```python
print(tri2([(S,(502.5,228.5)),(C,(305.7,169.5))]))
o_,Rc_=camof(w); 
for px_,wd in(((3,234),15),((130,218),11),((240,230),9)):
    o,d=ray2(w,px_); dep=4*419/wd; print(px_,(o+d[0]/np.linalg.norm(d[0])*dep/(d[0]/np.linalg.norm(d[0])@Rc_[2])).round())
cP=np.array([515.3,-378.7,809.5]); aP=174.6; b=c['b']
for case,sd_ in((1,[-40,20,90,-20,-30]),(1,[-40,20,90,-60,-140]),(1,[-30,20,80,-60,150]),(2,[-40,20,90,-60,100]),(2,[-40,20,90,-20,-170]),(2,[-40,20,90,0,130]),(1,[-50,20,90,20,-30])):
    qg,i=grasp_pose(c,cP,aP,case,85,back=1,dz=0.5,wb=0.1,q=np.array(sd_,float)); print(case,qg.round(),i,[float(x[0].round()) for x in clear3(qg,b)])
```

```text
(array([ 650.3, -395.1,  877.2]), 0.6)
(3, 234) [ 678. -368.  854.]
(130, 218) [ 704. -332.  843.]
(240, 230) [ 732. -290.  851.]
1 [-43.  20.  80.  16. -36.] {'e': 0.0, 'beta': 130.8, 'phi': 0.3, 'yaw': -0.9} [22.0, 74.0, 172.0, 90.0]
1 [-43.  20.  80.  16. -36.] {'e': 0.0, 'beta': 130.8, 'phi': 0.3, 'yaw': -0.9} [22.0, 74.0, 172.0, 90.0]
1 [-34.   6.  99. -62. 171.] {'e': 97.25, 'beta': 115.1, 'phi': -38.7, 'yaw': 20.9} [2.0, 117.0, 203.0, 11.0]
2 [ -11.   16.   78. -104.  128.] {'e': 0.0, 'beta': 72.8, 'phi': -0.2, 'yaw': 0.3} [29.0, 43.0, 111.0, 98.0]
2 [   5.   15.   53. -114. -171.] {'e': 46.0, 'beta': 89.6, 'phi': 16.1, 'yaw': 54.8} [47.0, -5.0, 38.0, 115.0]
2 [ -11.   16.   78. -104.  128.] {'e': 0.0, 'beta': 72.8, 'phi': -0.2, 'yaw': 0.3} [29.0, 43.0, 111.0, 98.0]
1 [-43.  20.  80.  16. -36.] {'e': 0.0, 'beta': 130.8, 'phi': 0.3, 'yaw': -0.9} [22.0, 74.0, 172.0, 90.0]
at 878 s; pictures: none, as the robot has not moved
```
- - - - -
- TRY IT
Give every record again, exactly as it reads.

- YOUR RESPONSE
```python
print(tri2([(S,(502.5,228.5)),(C,(305.7,169.5))]))
o_,Rc_=camof(w); 
for px_,wd in(((3,234),15),((130,218),11),((240,230),9)):
    o,d=ray2(w,px_); dep=4*419/wd; print(px_,(o+d[0]/np.linalg.norm(d[0])*dep/(d[0]/np.linalg.norm(d[0])@Rc_[2])).round())
cP=np.array([515.3,-378.7,809.5]); aP=174.6; b=c['b']
for case,sd_ in((1,[-40,20,90,-20,-30]),(1,[-40,20,90,-60,-140]),(1,[-30,20,80,-60,150]),(2,[-40,20,90,-60,100]),(2,[-40,20,90,-20,-170]),(2,[-40,20,90,0,130]),(1,[-50,20,90,20,-30])):
    qg,i=grasp_pose(c,cP,aP,case,85,back=1,dz=0.5,wb=0.1,q=np.array(sd_,float)); print(case,qg.round(),i,[float(x[0].round()) for x in clear3(qg,b)])
```

```text
(array([ 650.3, -395.1,  877.2]), 0.6)
(3, 234) [ 678. -368.  854.]
(130, 218) [ 704. -332.  843.]
(240, 230) [ 732. -290.  851.]
1 [-43.  20.  80.  16. -36.] {'e': 0.0, 'beta': 130.8, 'phi': 0.3, 'yaw': -0.9} [22.0, 74.0, 172.0, 90.0]
1 [-43.  20.  80.  16. -36.] {'e': 0.0, 'beta': 130.8, 'phi': 0.3, 'yaw': -0.9} [22.0, 74.0, 172.0, 90.0]
1 [-34.   6.  99. -62. 171.] {'e': 97.25, 'beta': 115.1, 'phi': -38.7, 'yaw': 20.9} [2.0, 117.0, 203.0, 11.0]
2 [ -11.   16.   78. -104.  128.] {'e': 0.0, 'beta': 72.8, 'phi': -0.2, 'yaw': 0.3} [29.0, 43.0, 111.0, 98.0]
2 [   5.   15.   53. -114. -171.] {'e': 46.0, 'beta': 89.6, 'phi': 16.1, 'yaw': 54.8} [47.0, -5.0, 38.0, 115.0]
2 [ -11.   16.   78. -104.  128.] {'e': 0.0, 'beta': 72.8, 'phi': -0.2, 'yaw': 0.3} [29.0, 43.0, 111.0, 98.0]
1 [-43.  20.  80.  16. -36.] {'e': 0.0, 'beta': 130.8, 'phi': 0.3, 'yaw': -0.9} [22.0, 74.0, 172.0, 90.0]
at 878 s; pictures: none, as the robot has not moved
```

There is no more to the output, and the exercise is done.